Dr. Walter A. Koltun, MD, FACS, FASCRS of the Penn State Hershey Inflammatory Bowel Disease Center took time out of his busy schedule to answer this question. A little about Dr. Koltun:
Koltun.jpg


Dr. Koltun is the Director of the Hershey Penn State IBD Center, Chief of the Division of Colon and Rectal Surgery, and Professor of Surgery at the Penn State College of Medicine

In regards to the question, Dr. Koltun stated:

Generally speaking, we think of intestinal disease as being either inflammatory or stricturing, with stricturing being the consequence of previous, usually repeated episodes of inflammation. Just like one would get a scar on an area of your skin that is repetitively injured with say something like a wire brush scraping the skin, similarly the intestine will scar. Over time, scars contract or shrink (that is why scars usually become less prominent with time) but in the case of a circular structure like the bowel, that scar creates a tightening of the intestinal “tube” that can result in blockage due to the scar.
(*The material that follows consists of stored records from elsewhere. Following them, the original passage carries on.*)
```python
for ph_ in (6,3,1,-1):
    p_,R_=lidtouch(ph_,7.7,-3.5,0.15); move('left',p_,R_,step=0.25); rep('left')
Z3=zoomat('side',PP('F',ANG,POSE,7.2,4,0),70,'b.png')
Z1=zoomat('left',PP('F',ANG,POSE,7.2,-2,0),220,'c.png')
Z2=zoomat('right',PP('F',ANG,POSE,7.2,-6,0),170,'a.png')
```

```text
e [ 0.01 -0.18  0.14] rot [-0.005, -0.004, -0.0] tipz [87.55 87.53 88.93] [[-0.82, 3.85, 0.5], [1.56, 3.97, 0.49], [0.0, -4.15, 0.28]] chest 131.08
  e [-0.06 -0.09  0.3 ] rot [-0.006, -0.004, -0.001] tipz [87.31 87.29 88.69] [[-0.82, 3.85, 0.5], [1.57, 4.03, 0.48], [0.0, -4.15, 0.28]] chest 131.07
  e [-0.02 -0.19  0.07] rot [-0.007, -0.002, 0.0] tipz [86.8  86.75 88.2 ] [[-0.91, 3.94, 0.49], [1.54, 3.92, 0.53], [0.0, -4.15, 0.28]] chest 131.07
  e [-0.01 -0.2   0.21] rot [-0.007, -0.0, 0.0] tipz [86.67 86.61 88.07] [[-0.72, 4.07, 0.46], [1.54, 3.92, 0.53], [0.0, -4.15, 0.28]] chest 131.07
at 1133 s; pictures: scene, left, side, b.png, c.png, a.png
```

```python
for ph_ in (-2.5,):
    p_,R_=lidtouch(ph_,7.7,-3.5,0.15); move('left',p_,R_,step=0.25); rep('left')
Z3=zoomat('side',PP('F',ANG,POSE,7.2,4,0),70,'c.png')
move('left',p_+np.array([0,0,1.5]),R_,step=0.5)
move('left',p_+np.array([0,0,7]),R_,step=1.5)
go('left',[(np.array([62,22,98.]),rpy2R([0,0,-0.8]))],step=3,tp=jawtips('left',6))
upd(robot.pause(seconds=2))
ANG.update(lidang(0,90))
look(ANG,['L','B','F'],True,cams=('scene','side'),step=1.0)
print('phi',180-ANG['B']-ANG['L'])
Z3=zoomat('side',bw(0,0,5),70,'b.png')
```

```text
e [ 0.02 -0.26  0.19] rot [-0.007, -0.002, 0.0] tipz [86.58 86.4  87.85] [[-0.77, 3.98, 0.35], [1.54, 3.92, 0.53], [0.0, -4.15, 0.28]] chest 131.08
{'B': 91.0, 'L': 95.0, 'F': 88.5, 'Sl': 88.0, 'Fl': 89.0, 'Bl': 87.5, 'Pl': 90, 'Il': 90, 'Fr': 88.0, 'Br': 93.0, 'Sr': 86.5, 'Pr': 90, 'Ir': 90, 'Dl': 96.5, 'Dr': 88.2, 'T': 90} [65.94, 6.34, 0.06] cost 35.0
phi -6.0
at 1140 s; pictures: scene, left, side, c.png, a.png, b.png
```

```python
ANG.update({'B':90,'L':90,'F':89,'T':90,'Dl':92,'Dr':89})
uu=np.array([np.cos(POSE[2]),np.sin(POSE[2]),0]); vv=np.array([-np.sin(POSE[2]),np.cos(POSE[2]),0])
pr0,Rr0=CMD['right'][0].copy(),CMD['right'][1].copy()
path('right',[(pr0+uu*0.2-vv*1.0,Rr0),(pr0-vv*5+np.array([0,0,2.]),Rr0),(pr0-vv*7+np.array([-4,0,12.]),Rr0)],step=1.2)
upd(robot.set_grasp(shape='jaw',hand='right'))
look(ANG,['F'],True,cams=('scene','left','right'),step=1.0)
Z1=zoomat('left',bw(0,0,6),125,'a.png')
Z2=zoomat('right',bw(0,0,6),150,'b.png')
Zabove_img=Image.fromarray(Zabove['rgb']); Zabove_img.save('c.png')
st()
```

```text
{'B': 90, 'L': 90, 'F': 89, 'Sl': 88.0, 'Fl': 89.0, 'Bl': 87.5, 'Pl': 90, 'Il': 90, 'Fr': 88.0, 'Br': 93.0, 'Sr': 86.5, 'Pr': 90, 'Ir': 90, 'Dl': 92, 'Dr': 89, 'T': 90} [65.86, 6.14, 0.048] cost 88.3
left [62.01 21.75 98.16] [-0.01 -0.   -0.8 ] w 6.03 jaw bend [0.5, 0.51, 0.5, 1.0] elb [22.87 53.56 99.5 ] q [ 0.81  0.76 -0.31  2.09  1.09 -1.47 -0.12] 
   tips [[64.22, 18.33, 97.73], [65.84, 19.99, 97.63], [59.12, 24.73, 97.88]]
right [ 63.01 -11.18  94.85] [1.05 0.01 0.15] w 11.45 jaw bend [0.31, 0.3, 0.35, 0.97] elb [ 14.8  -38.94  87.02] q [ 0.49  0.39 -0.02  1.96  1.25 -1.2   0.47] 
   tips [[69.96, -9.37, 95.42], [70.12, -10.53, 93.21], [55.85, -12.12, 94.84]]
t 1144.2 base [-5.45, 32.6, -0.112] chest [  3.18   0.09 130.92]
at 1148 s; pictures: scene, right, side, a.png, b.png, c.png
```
However, inflammation (prior to scarring) can also cause a tightening of the bowel lumen that would result in very similar symptoms by the patient. In other words, both scarring or excessive inflammation can cause pain and symptoms of obstruction, such as vomiting, abdominal bloating and a sense of feeling excessively full after eating. If the obstruction is due to inflammation, drugs that suppress inflammation, like TNF antagonists or prednisone will work. But these drugs do not work with scarring that is essentially irreversible. An operation should really be done for scarring resulting in obstructive symptoms and is uncommonly done for inflammation causing obstruction, since medicines help that. If one has both, then just a little bit of inflammation can take what is already a pretty tight, scarred down bowel, that is “just making it” with passage of food stuffs and quickly become totally obstructing. However, in such circumstances the inflammation plays a relatively small role and surgery should be done to remove the stricture.

Using antinflammatories (like low dose prednisone) is sometimes done in such circumstances to simply to keep the patient out of obstruction, allowing them to eat and maintain nutrition but get them to the operating room in a reasonable time frame to resect the scarred bowel, which is the major reason for the obstruction.

Thank you to Dr. Koltun for his time and expertise!